Mufti, die Mürrische: 1990-2002


Die schönste und gleichzeitig mürrischste Katze, die ich je gekannt habe, ist am Sonntag einem vermutlich durch einen Giftköder hervorgerufenen Leberleiden erlegen.

Das Halbangora-Gör hatte von Anfang an ein sehr seltsames Leben. Kurz nach ihrer Geburt starb die Besitzerin ihrer Mutter, und keiner hat’s gemerkt. Die Katzenmutter versuchte ohne Wasser & Futter ihren Wurf solange wie möglich durchzubringen, aber als das Drama entdeckt wurde, waren alle bis auf Mufti bereits tot. Auch ihr Leben hing am seidenen Faden, aber mit Spritzen und Fläschchenfutter hat man sie im Tierheim durchgebracht.

Immer noch sehr dünn und ohne jegliche Katzensozialisierung wurde sie von Dorian entdeckt, der das kaum sechs Wochen alte Zwergerl mit nach Hause nahm & weiter aufpäppelte. Den Namen hat ihr Dorians Sohn gegeben, aber er hat nie verraten, warum gerade “Mufti”.

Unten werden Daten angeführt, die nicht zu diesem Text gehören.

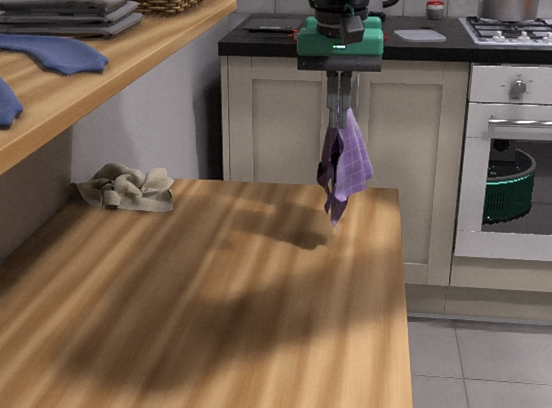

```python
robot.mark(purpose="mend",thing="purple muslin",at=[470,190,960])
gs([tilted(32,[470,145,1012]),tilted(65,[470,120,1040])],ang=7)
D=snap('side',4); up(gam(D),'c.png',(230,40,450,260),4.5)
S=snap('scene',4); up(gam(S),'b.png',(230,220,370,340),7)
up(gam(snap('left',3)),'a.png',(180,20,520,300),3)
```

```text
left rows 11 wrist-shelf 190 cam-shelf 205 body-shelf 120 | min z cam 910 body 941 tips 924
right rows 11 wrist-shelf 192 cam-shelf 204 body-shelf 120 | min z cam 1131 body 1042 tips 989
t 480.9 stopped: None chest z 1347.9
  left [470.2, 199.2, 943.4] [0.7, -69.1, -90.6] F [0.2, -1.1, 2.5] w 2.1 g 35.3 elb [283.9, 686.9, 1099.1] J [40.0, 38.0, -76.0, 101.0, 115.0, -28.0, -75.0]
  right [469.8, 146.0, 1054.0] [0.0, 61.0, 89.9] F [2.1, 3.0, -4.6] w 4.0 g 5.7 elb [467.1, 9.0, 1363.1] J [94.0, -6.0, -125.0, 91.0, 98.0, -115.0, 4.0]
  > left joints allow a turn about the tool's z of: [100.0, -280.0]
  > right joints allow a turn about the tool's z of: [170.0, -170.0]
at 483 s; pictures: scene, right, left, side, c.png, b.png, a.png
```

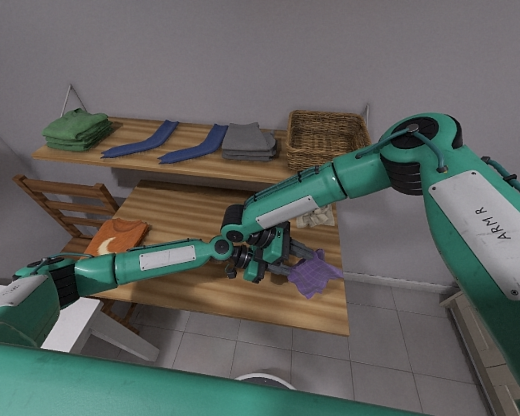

Ich habe dem winzigen Katzenbaby beigebracht, über Jean und Pullover bis auf meine Schulter zu klettern, was ich später, als sie nicht mehr winzig war, bitter bereut habe.

Mufti hat mit Begeisterung ferngesehen. Mit den anderen Zuschauern sass sie entspannt auf dem Sofa, den Blick auf den Bildschirm gerichtet, und immer wenn es spannend wurde, sprang sie auf und hat sich direkt vor den Bildschirm gesetzt, mit der Nase zwei Zentimeter vor dem Geschehen.

Als man nach einem halben Jahr beschloss, ihr Gesellschaft aus dem Tierheim zu holen, hat sie uns 4 Monate lang die Hölle heiß gemacht. Erst danach hat sie langsam begonnen, ihre neue Gefährtin zu akzeptieren.

Geprägt durch ihre Jugenderlebnisse hat sie bis zum Schluss jede andere als 3-Sterne-Katzennahrung verweigert. Feinste Leber? Frisches Hendl? Spargelschinken? Mufti lehnte dankend ab.

Dass sie nach 7 Jahren den Übergang von Wohnungs- zu Landkatze so selbstverständlich verkraftet hat, hat uns alle gewundert. Aber bereits nach 2 Wochen hatte sie das Mausen gelernt und war allen Nachbarkatzen gewachsen.

Ihr mürrisches Wesen und ihre Sturheit verstärkte sich allerdings mit den Jahren, sodass man sie scherzhaft auch schon mal “Muffl” oder “Mufflon” nannte. Sie trug die Namen mit Stolz. Nur die besten durften sie jetzt noch streicheln – es sei denn, es war die Bürste im Spiel. Die Katzenbürste hat aus dem mürrischen Monster immer ein glücklich sabberndes Katzenweib gemacht.